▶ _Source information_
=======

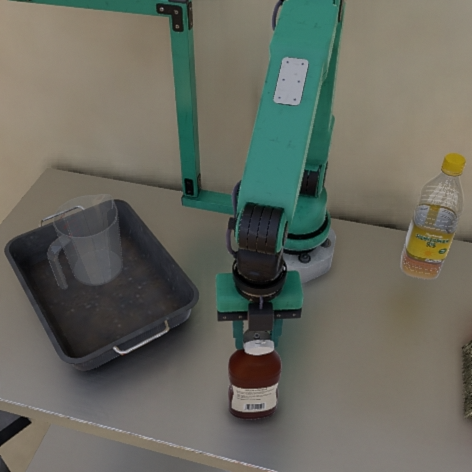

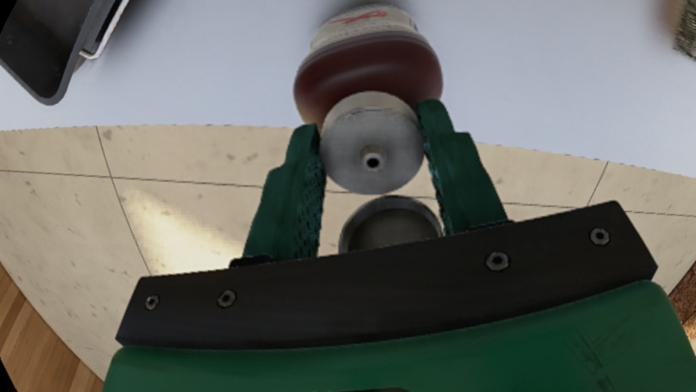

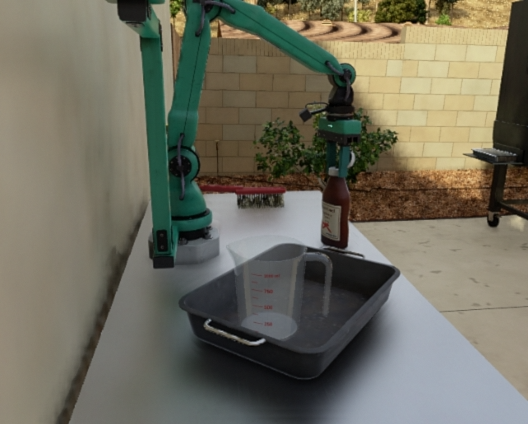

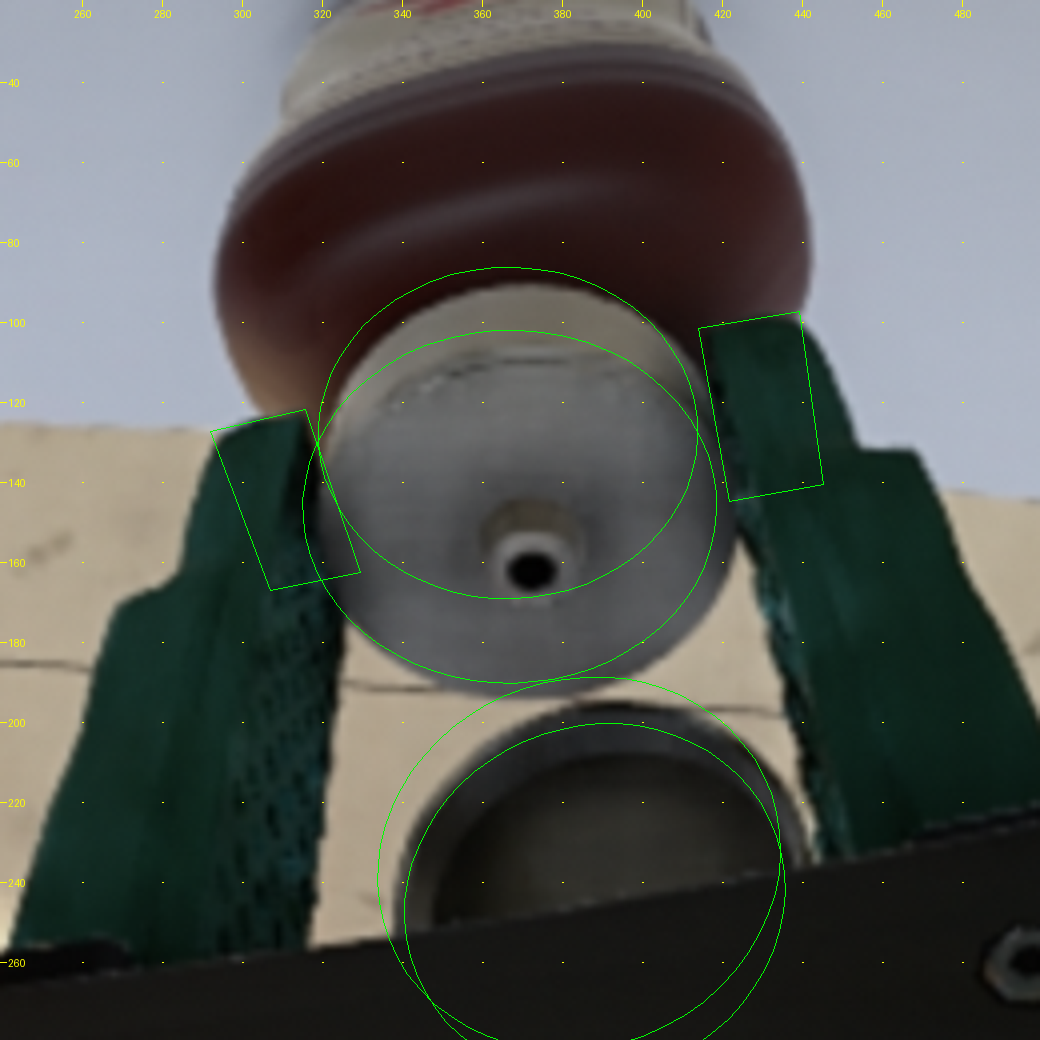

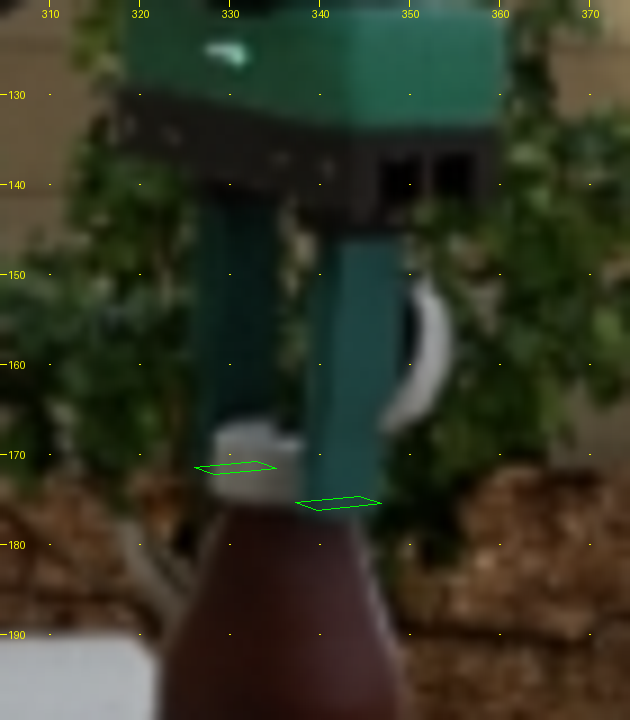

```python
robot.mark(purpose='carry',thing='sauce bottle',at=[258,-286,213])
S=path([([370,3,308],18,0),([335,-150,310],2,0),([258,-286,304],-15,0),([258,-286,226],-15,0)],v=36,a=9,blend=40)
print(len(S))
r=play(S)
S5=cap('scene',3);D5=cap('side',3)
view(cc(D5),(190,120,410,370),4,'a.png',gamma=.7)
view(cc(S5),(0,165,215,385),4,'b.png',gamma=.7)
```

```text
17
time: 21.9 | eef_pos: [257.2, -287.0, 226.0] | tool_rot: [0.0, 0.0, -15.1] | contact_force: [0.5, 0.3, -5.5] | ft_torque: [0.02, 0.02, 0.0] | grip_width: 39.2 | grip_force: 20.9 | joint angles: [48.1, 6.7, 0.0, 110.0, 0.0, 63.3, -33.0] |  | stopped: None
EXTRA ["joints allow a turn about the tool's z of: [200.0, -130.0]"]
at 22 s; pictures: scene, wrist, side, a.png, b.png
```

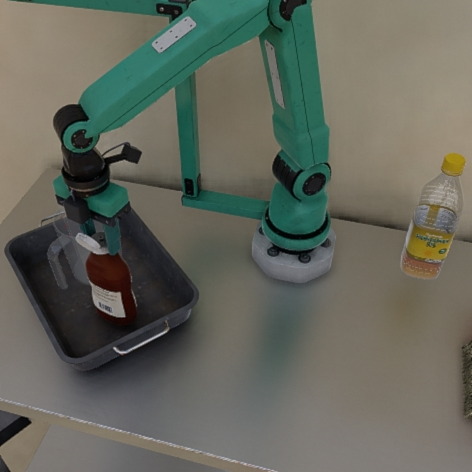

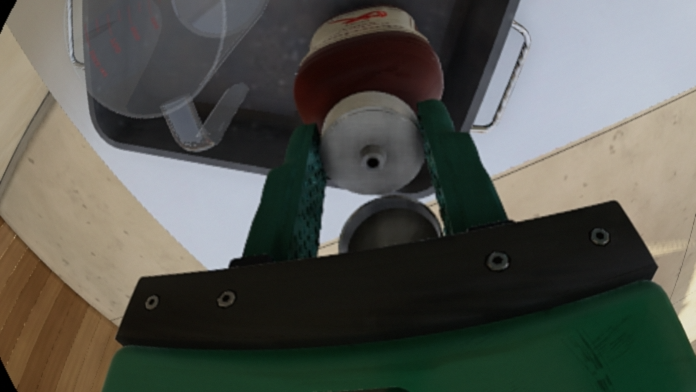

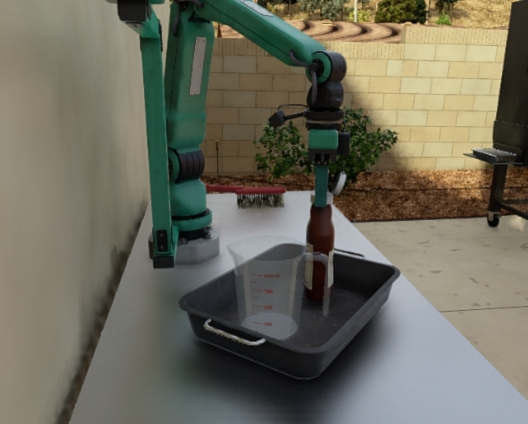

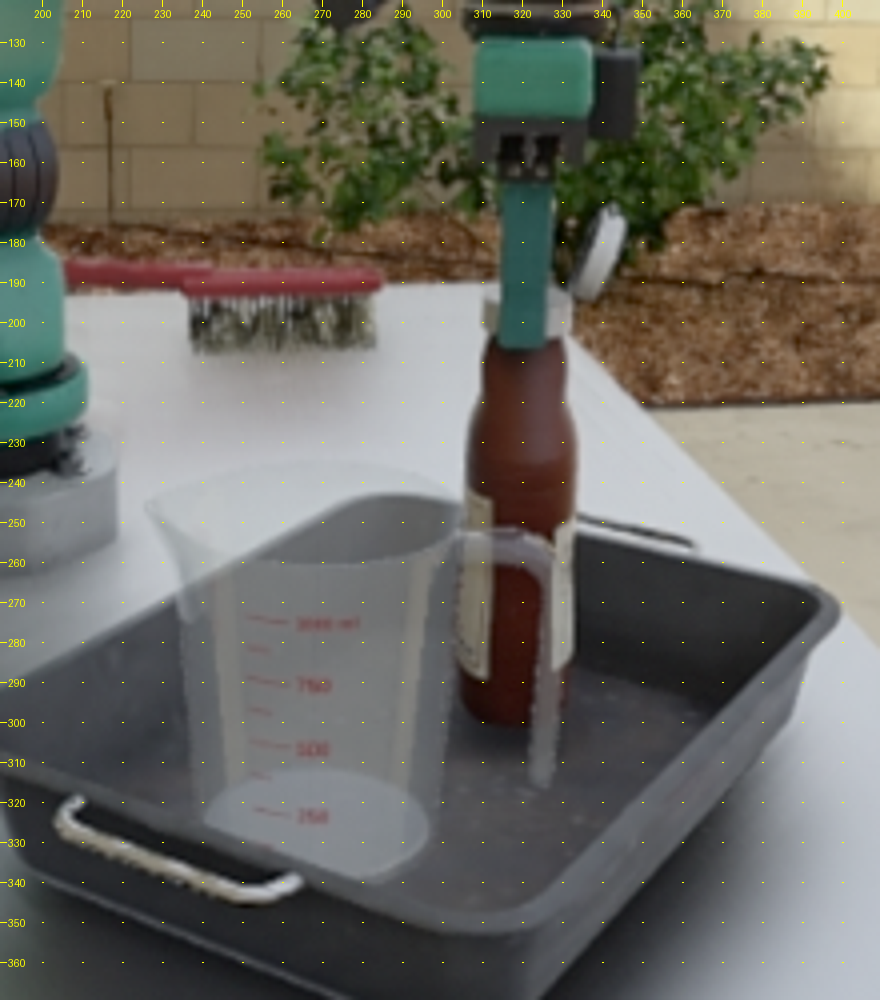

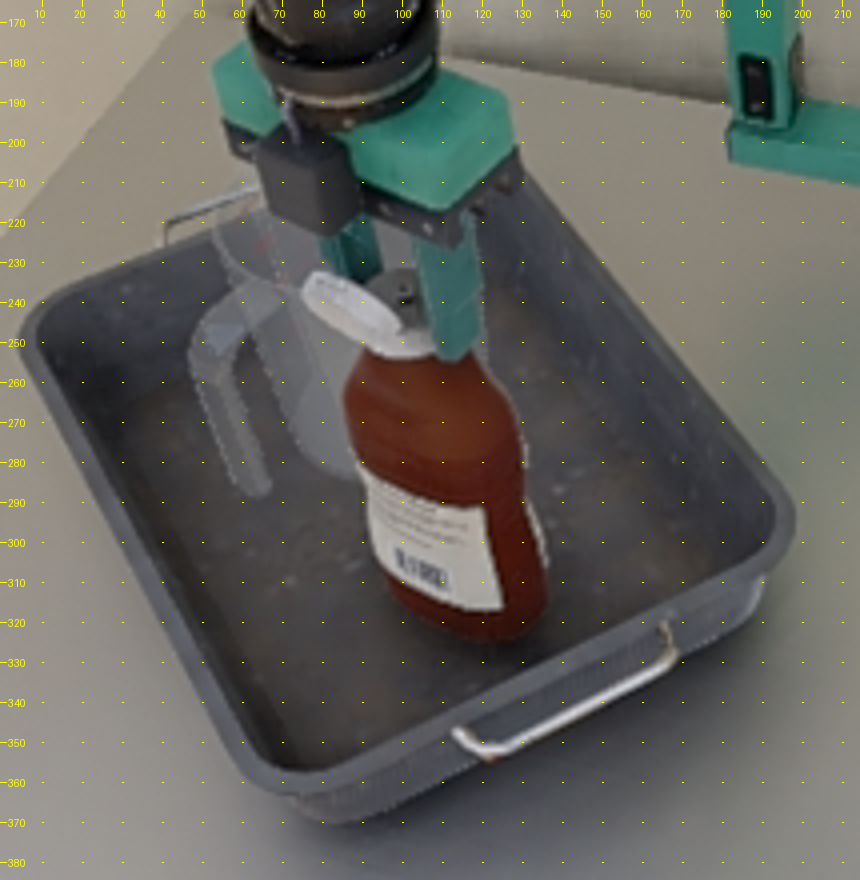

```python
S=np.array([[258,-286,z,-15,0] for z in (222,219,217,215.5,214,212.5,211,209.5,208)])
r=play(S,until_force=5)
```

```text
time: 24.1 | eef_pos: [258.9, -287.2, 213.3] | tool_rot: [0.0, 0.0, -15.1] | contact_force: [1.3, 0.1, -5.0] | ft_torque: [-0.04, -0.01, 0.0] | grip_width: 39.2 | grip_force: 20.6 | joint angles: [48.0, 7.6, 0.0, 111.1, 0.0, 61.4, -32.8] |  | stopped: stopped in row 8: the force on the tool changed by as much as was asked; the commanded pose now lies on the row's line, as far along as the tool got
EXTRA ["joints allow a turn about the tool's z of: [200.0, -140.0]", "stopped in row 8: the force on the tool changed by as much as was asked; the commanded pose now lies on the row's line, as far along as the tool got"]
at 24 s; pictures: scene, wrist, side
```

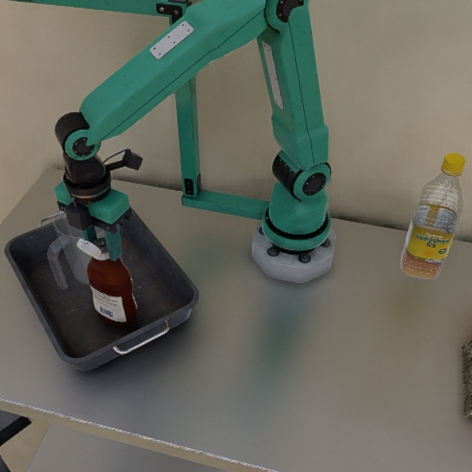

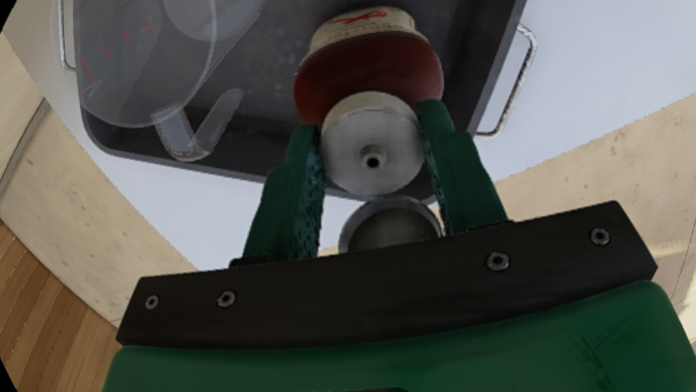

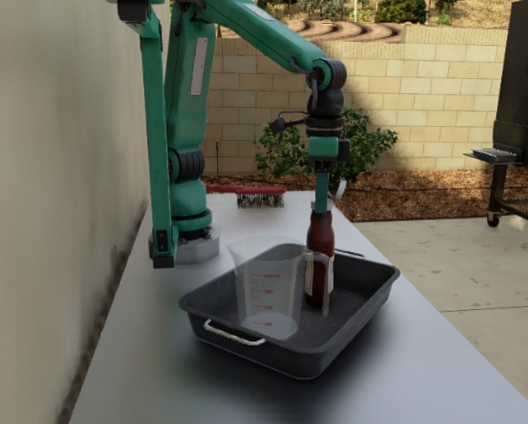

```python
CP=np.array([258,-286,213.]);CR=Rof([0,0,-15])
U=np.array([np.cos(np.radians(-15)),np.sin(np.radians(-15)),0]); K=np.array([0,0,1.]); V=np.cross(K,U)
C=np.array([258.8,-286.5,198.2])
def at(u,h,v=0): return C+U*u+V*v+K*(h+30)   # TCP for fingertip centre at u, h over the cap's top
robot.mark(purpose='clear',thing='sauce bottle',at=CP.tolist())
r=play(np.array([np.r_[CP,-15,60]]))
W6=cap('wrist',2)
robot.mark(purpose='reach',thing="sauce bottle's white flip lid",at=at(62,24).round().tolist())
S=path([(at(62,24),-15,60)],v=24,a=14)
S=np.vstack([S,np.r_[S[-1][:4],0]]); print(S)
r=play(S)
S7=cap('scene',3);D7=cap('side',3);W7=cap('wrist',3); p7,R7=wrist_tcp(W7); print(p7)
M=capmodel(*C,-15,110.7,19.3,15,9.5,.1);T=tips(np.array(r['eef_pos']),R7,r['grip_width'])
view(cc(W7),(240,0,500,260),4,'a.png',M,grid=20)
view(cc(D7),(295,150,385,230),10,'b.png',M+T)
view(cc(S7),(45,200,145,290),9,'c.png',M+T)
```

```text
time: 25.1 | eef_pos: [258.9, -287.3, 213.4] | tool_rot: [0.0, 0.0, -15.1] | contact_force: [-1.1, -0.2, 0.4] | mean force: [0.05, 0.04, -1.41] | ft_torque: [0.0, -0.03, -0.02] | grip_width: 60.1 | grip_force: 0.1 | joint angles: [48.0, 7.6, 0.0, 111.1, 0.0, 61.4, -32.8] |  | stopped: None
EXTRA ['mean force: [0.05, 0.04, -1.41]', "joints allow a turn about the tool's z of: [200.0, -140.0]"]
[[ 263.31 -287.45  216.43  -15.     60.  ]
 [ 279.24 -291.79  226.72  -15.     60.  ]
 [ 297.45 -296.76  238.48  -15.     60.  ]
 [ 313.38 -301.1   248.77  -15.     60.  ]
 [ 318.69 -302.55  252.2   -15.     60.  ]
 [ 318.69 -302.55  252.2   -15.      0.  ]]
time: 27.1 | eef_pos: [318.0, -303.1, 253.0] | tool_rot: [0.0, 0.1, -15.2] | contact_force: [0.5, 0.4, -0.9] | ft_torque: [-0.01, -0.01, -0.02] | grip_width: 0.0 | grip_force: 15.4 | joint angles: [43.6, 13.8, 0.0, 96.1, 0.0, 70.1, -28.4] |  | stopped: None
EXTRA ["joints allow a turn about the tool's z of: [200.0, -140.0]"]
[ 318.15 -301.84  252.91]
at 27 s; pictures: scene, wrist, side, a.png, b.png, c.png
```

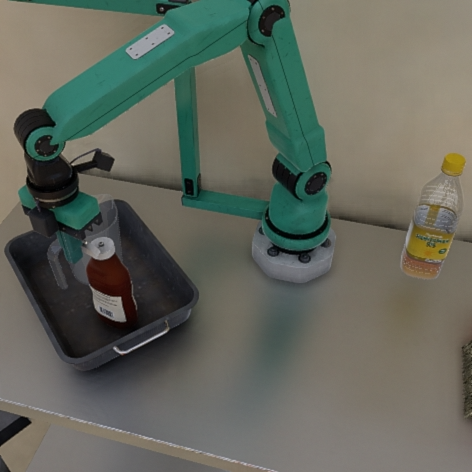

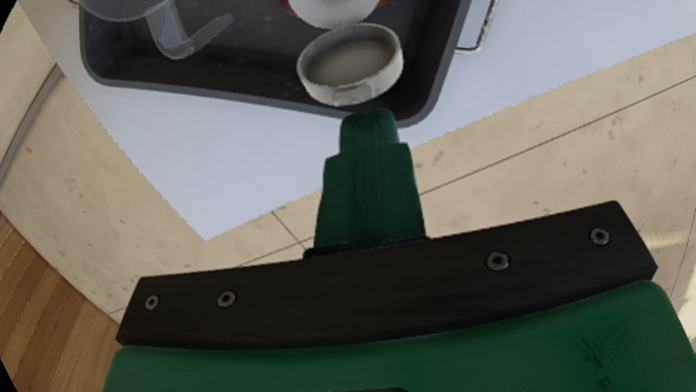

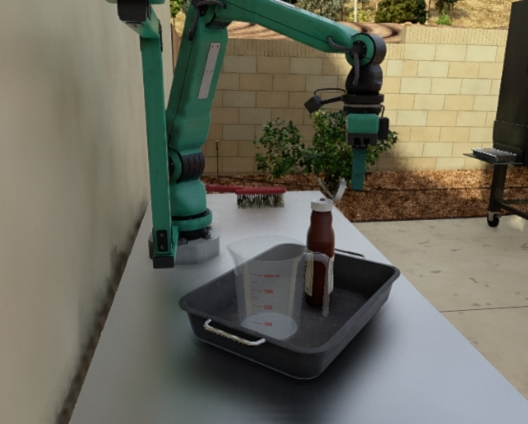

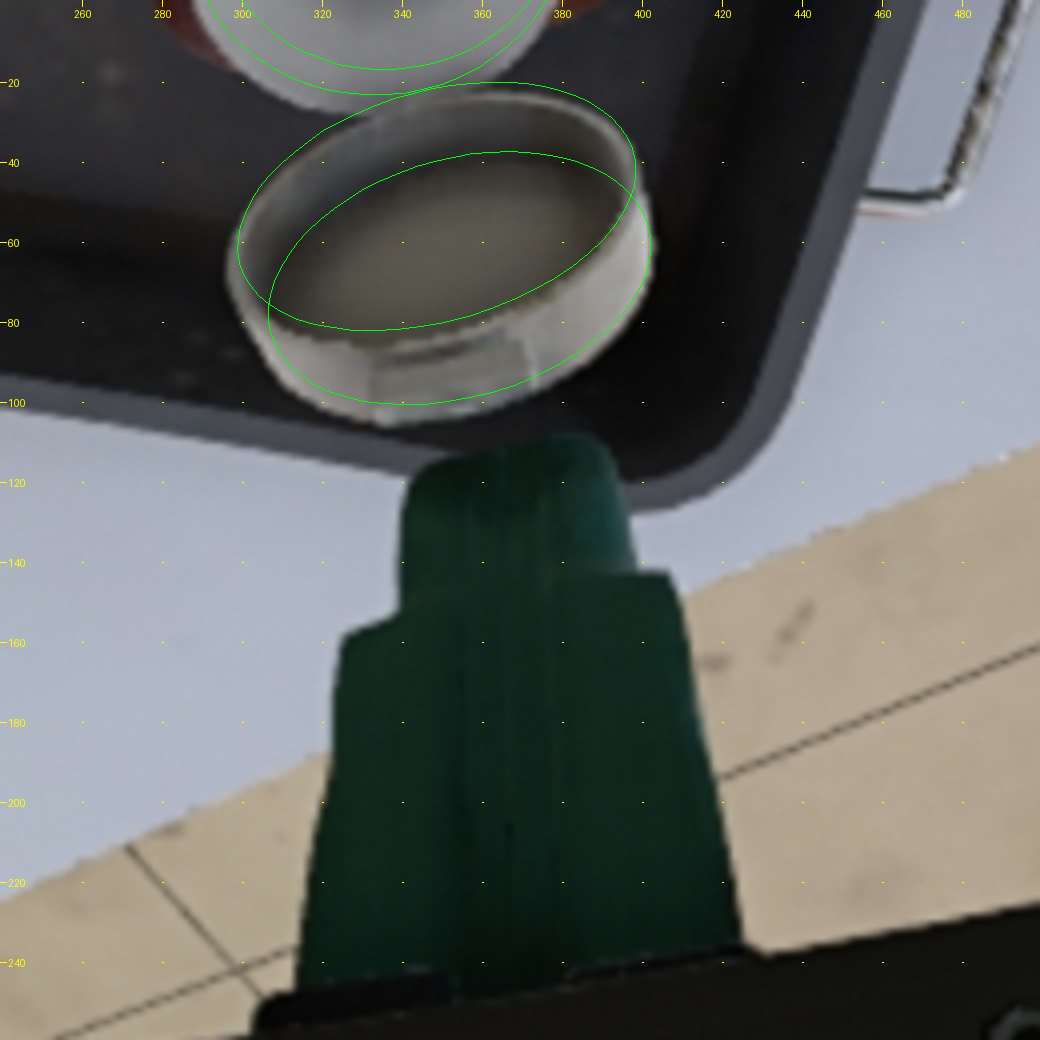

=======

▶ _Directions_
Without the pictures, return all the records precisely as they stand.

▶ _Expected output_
```python
robot.mark(purpose='carry',thing='sauce bottle',at=[258,-286,213])
S=path([([370,3,308],18,0),([335,-150,310],2,0),([258,-286,304],-15,0),([258,-286,226],-15,0)],v=36,a=9,blend=40)
print(len(S))
r=play(S)
S5=cap('scene',3);D5=cap('side',3)
view(cc(D5),(190,120,410,370),4,'a.png',gamma=.7)
view(cc(S5),(0,165,215,385),4,'b.png',gamma=.7)
```

```text
17
time: 21.9 | eef_pos: [257.2, -287.0, 226.0] | tool_rot: [0.0, 0.0, -15.1] | contact_force: [0.5, 0.3, -5.5] | ft_torque: [0.02, 0.02, 0.0] | grip_width: 39.2 | grip_force: 20.9 | joint angles: [48.1, 6.7, 0.0, 110.0, 0.0, 63.3, -33.0] |  | stopped: None
EXTRA ["joints allow a turn about the tool's z of: [200.0, -130.0]"]
at 22 s; pictures: scene, wrist, side, a.png, b.png
```






```python
S=np.array([[258,-286,z,-15,0] for z in (222,219,217,215.5,214,212.5,211,209.5,208)])
r=play(S,until_force=5)
```

```text
time: 24.1 | eef_pos: [258.9, -287.2, 213.3] | tool_rot: [0.0, 0.0, -15.1] | contact_force: [1.3, 0.1, -5.0] | ft_torque: [-0.04, -0.01, 0.0] | grip_width: 39.2 | grip_force: 20.6 | joint angles: [48.0, 7.6, 0.0, 111.1, 0.0, 61.4, -32.8] |  | stopped: stopped in row 8: the force on the tool changed by as much as was asked; the commanded pose now lies on the row's line, as far along as the tool got
EXTRA ["joints allow a turn about the tool's z of: [200.0, -140.0]", "stopped in row 8: the force on the tool changed by as much as was asked; the commanded pose now lies on the row's line, as far along as the tool got"]
at 24 s; pictures: scene, wrist, side
```




```python
CP=np.array([258,-286,213.]);CR=Rof([0,0,-15])
U=np.array([np.cos(np.radians(-15)),np.sin(np.radians(-15)),0]); K=np.array([0,0,1.]); V=np.cross(K,U)
C=np.array([258.8,-286.5,198.2])
def at(u,h,v=0): return C+U*u+V*v+K*(h+30)   # TCP for fingertip centre at u, h over the cap's top
robot.mark(purpose='clear',thing='sauce bottle',at=CP.tolist())
r=play(np.array([np.r_[CP,-15,60]]))
W6=cap('wrist',2)
robot.mark(purpose='reach',thing="sauce bottle's white flip lid",at=at(62,24).round().tolist())
S=path([(at(62,24),-15,60)],v=24,a=14)
S=np.vstack([S,np.r_[S[-1][:4],0]]); print(S)
r=play(S)
S7=cap('scene',3);D7=cap('side',3);W7=cap('wrist',3); p7,R7=wrist_tcp(W7); print(p7)
M=capmodel(*C,-15,110.7,19.3,15,9.5,.1);T=tips(np.array(r['eef_pos']),R7,r['grip_width'])
view(cc(W7),(240,0,500,260),4,'a.png',M,grid=20)
view(cc(D7),(295,150,385,230),10,'b.png',M+T)
view(cc(S7),(45,200,145,290),9,'c.png',M+T)
```

```text
time: 25.1 | eef_pos: [258.9, -287.3, 213.4] | tool_rot: [0.0, 0.0, -15.1] | contact_force: [-1.1, -0.2, 0.4] | mean force: [0.05, 0.04, -1.41] | ft_torque: [0.0, -0.03, -0.02] | grip_width: 60.1 | grip_force: 0.1 | joint angles: [48.0, 7.6, 0.0, 111.1, 0.0, 61.4, -32.8] |  | stopped: None
EXTRA ['mean force: [0.05, 0.04, -1.41]', "joints allow a turn about the tool's z of: [200.0, -140.0]"]
[[ 263.31 -287.45  216.43  -15.     60.  ]
 [ 279.24 -291.79  226.72  -15.     60.  ]
 [ 297.45 -296.76  238.48  -15.     60.  ]
 [ 313.38 -301.1   248.77  -15.     60.  ]
 [ 318.69 -302.55  252.2   -15.     60.  ]
 [ 318.69 -302.55  252.2   -15.      0.  ]]
time: 27.1 | eef_pos: [318.0, -303.1, 253.0] | tool_rot: [0.0, 0.1, -15.2] | contact_force: [0.5, 0.4, -0.9] | ft_torque: [-0.01, -0.01, -0.02] | grip_width: 0.0 | grip_force: 15.4 | joint angles: [43.6, 13.8, 0.0, 96.1, 0.0, 70.1, -28.4] |  | stopped: None
EXTRA ["joints allow a turn about the tool's z of: [200.0, -140.0]"]
[ 318.15 -301.84  252.91]
at 27 s; pictures: scene, wrist, side, a.png, b.png, c.png
```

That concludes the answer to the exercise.